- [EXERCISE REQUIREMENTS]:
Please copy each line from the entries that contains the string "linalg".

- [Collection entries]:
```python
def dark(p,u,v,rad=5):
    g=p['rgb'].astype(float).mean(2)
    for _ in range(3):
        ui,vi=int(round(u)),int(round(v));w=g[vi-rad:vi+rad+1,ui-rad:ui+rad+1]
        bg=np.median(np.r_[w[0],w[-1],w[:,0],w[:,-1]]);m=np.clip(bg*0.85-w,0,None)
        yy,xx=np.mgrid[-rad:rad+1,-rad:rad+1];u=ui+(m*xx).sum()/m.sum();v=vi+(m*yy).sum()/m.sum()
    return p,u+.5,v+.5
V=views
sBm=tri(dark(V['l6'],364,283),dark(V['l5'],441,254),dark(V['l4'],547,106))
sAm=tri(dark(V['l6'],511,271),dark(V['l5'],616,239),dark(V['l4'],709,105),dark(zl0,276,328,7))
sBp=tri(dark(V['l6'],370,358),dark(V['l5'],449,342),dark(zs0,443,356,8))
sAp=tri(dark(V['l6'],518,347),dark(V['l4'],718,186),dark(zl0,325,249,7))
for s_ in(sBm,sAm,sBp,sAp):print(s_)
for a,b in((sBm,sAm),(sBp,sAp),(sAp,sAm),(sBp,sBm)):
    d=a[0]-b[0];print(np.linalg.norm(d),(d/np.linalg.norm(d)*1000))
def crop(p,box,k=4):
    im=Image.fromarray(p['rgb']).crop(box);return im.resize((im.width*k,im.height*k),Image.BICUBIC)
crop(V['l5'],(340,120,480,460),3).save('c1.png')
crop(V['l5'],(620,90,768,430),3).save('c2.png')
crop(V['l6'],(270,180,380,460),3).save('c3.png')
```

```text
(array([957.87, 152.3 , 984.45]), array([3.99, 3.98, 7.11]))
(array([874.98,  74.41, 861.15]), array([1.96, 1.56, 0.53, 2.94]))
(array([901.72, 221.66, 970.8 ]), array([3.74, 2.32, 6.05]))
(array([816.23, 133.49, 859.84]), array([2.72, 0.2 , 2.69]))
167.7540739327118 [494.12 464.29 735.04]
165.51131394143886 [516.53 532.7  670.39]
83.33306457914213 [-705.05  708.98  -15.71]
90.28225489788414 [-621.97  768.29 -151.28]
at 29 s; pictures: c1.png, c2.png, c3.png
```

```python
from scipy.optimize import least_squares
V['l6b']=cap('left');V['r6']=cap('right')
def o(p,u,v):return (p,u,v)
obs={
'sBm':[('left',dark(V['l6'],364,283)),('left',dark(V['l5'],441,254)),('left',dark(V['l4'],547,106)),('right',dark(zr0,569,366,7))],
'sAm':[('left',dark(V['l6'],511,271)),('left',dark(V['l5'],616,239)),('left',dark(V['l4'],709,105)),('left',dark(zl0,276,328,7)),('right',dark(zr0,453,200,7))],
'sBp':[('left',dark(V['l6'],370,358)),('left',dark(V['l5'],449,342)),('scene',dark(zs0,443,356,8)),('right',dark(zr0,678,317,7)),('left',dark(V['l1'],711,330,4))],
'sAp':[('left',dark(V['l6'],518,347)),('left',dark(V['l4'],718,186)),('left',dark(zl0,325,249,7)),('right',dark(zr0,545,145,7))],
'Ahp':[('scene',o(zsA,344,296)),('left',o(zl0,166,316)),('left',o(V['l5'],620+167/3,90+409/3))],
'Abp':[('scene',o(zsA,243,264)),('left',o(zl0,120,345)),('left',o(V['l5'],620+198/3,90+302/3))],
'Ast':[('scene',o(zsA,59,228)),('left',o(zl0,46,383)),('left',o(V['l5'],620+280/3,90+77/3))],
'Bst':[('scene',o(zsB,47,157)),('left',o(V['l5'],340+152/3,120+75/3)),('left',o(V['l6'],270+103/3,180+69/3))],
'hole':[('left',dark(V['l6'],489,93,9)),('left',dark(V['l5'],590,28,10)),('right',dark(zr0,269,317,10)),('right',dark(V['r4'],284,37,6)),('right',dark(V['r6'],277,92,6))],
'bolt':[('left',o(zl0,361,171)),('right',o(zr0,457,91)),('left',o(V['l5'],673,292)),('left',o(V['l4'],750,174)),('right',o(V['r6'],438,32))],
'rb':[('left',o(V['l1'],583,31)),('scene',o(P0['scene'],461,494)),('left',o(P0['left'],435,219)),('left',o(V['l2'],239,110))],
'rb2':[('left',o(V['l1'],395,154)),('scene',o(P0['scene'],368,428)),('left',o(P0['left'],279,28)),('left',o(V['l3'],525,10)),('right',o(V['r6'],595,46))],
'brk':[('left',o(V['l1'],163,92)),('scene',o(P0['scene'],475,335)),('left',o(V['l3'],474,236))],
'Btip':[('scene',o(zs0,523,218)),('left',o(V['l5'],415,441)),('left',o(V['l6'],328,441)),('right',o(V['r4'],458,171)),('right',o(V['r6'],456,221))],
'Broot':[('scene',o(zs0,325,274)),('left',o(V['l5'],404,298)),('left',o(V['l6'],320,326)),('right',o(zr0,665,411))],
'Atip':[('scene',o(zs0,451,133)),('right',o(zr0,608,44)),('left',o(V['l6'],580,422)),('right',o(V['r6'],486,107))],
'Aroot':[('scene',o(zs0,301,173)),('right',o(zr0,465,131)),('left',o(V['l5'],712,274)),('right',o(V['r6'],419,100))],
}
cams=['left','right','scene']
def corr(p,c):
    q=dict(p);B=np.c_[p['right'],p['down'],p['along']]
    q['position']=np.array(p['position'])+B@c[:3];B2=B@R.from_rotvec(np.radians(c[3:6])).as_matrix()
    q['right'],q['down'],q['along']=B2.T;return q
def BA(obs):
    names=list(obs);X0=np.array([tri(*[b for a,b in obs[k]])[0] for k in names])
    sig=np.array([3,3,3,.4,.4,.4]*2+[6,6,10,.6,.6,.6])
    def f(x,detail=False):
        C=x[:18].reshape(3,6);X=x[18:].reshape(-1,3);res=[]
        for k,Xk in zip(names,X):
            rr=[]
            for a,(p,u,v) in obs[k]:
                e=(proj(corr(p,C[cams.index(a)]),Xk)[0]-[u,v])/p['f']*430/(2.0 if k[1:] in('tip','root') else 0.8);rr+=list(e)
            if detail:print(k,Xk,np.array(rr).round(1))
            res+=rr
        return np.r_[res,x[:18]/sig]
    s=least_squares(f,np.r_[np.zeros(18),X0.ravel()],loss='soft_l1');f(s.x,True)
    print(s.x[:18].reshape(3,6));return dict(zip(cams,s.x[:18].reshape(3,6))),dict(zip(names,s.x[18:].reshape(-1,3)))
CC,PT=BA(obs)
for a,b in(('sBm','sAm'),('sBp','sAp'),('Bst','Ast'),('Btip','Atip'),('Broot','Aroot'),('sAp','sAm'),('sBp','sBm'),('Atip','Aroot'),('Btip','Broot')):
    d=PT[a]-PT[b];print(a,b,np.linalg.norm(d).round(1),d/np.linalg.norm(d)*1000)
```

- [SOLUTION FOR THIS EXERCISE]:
    d=a[0]-b[0];print(np.linalg.norm(d),(d/np.linalg.norm(d)*1000))
    d=PT[a]-PT[b];print(a,b,np.linalg.norm(d).round(1),d/np.linalg.norm(d)*1000)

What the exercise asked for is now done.